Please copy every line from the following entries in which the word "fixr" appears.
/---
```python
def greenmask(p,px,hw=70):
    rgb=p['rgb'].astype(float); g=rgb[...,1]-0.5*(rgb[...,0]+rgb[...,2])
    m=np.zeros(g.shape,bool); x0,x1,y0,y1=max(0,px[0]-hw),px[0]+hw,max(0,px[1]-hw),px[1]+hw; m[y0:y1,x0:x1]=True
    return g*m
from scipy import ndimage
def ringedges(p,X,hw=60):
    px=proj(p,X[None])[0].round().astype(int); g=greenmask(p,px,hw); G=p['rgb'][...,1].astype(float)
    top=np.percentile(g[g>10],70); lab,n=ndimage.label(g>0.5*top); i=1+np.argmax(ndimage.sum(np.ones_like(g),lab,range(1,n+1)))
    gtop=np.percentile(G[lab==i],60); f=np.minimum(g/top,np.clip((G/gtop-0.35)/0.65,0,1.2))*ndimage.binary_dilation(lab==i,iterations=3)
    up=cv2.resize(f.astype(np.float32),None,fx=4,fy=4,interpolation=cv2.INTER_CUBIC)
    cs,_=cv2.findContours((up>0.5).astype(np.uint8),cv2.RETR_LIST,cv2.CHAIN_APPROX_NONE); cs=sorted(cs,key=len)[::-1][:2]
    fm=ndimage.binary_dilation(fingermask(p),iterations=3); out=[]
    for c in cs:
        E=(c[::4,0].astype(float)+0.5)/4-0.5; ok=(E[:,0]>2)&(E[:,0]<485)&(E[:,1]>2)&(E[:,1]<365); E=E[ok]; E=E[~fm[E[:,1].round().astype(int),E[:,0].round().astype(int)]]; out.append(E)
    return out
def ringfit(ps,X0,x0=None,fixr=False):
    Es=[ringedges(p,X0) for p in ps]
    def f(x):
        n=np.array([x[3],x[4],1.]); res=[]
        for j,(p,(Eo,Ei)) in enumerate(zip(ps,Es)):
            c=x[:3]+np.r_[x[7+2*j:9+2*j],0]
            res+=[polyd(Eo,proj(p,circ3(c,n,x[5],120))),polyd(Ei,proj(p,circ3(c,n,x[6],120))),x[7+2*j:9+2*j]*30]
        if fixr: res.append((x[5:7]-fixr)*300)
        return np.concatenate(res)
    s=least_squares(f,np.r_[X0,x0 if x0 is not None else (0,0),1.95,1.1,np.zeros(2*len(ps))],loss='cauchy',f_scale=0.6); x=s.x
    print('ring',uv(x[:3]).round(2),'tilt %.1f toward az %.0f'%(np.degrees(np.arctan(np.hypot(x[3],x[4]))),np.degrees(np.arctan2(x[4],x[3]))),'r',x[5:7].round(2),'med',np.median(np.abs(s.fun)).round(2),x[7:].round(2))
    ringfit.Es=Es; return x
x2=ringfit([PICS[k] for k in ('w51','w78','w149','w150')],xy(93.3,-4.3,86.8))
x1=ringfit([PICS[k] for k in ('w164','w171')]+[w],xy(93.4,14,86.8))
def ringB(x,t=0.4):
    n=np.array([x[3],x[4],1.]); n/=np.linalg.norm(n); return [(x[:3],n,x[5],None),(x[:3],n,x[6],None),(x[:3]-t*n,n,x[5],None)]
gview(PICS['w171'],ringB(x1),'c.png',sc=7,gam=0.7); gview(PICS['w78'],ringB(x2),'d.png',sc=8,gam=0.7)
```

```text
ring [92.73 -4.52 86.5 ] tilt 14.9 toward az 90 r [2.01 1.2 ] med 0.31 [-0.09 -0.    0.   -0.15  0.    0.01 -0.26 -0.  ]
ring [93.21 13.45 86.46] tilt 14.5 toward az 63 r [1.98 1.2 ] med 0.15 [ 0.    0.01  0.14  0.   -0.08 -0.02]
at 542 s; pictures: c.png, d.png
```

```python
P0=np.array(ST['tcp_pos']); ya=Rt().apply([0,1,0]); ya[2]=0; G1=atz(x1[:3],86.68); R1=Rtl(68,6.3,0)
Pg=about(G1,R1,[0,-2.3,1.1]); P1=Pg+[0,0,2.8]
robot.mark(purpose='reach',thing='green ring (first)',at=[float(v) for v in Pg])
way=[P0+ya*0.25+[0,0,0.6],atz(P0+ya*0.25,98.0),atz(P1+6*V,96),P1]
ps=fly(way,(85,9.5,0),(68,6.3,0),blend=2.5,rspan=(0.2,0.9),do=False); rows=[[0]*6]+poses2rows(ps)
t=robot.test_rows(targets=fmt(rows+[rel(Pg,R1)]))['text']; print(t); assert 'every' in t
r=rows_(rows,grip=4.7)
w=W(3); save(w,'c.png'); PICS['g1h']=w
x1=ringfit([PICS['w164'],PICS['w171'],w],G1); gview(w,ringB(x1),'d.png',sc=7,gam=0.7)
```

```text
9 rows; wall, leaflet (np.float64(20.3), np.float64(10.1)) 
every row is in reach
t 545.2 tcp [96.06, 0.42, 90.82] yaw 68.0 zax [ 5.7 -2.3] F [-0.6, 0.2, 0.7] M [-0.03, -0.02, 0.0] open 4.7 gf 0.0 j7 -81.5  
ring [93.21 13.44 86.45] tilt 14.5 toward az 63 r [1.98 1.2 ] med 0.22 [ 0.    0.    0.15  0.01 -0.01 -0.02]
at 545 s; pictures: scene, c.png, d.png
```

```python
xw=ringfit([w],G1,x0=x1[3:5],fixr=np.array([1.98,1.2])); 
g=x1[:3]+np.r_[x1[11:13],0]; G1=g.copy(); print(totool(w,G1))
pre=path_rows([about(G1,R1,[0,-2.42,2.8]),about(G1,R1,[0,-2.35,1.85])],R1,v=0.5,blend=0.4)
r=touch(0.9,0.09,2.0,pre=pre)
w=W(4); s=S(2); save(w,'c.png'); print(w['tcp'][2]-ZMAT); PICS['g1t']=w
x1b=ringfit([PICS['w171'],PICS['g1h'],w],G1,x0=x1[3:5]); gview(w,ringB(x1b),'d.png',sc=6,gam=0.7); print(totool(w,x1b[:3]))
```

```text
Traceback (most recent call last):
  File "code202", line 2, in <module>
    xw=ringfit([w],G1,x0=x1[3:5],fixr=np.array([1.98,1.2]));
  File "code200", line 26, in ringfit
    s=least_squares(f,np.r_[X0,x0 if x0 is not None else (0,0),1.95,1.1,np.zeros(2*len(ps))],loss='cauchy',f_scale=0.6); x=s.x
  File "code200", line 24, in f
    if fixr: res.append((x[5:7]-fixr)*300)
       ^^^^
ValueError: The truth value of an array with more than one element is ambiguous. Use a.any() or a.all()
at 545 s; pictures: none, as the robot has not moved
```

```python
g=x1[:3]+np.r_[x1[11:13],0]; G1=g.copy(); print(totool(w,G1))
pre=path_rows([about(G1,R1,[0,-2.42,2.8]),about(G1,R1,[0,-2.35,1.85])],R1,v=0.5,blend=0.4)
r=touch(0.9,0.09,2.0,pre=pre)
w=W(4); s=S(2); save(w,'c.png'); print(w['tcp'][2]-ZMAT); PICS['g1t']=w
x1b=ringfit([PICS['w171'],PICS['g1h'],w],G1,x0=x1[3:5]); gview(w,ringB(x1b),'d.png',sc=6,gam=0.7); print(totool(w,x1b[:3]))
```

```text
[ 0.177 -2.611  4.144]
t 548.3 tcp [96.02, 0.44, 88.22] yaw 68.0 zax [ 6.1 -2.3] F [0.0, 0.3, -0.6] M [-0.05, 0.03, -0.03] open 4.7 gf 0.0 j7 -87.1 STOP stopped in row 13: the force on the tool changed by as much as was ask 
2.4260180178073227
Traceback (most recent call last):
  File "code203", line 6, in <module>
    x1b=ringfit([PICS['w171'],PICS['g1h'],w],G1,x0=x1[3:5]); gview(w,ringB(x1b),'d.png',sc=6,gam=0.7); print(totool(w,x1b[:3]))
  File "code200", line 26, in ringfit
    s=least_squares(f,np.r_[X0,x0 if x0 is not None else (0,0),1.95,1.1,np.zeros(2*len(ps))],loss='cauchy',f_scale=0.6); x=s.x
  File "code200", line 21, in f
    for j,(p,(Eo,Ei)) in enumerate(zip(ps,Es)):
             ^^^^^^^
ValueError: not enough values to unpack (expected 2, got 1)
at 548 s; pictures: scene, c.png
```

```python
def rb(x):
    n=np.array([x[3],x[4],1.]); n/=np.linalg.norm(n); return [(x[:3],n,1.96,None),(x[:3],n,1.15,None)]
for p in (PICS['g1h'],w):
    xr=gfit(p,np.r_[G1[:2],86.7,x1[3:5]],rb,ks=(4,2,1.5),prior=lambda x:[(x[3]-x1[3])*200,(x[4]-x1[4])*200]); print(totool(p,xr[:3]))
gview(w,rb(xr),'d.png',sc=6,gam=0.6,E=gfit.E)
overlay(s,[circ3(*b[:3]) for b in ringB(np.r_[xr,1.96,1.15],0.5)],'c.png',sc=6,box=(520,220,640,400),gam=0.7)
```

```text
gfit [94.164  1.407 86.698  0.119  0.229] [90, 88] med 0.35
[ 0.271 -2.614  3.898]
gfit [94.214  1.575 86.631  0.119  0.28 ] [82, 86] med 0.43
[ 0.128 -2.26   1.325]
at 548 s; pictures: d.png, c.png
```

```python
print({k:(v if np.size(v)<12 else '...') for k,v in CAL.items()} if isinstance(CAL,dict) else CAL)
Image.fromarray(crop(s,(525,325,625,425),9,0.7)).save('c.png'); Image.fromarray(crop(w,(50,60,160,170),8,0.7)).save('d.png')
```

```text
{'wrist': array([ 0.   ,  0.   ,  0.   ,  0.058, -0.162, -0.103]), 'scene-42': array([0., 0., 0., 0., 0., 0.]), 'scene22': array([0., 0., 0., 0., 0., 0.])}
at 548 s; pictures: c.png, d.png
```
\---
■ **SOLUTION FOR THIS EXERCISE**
def ringfit(ps,X0,x0=None,fixr=False):
        if fixr: res.append((x[5:7]-fixr)*300)
xw=ringfit([w],G1,x0=x1[3:5],fixr=np.array([1.98,1.2])); 
    xw=ringfit([w],G1,x0=x1[3:5],fixr=np.array([1.98,1.2]));
    if fixr: res.append((x[5:7]-fixr)*300)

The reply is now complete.